Fig 3. Asymmetric spatial structure affects the rate of neutral substitution.

This is because the frequency of mutations and the probability of fixation differ across sites. Turnover rates are indicated by coloration, with red corresponding to frequent turnover and consequently frequent mutation. (a) A star consists of a hub and n leaves, so that the population size is N = n+1. Edge weights are chosen so that the birth rates are uniform (b _i = 1 for all i). Solving Eqs. (1)–(2), we obtain site-specific fixation probabilities of ρ _H = 1/(1+n ²) and ρ _L = n/(1+n ²) for the hub and each leaf, respectively.

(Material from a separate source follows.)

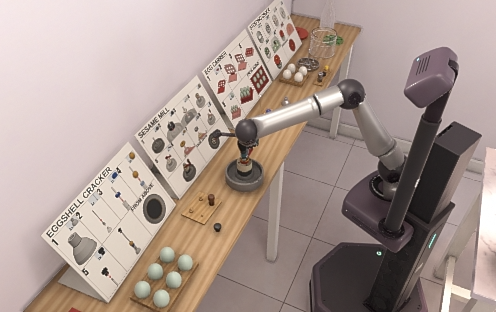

From Eq. (4), the molecular clock rate is $K=\frac{2n}{1+n^2}u$, which equals u for n = 1 and is less than u for n ≥ 2. Thus the star structure slows down the rate of neutral substitution, in accordance with Result 3. Intuitively, the slowdown occurs because mutations are more likely to arise at the hub, where their chances of fixation are reduced. (b) A one-dimensional population with self-replacement only in site 1. Solving Eqs. (1)–(2) we find ${\rho }_1=\frac{8}{15}$, ${\rho }_2=\frac{4}{15}$, ${\rho }_3=\frac{2}{15}$ and ${\rho }_4=\frac{1}{15}$. (The powers of two arise because there is twice as much gene flow in one direction as the other.) From Eq. (4), the molecular clock rate is $K=\frac{16}{13}u>u$, thus the molecular clock is accelerated in this case.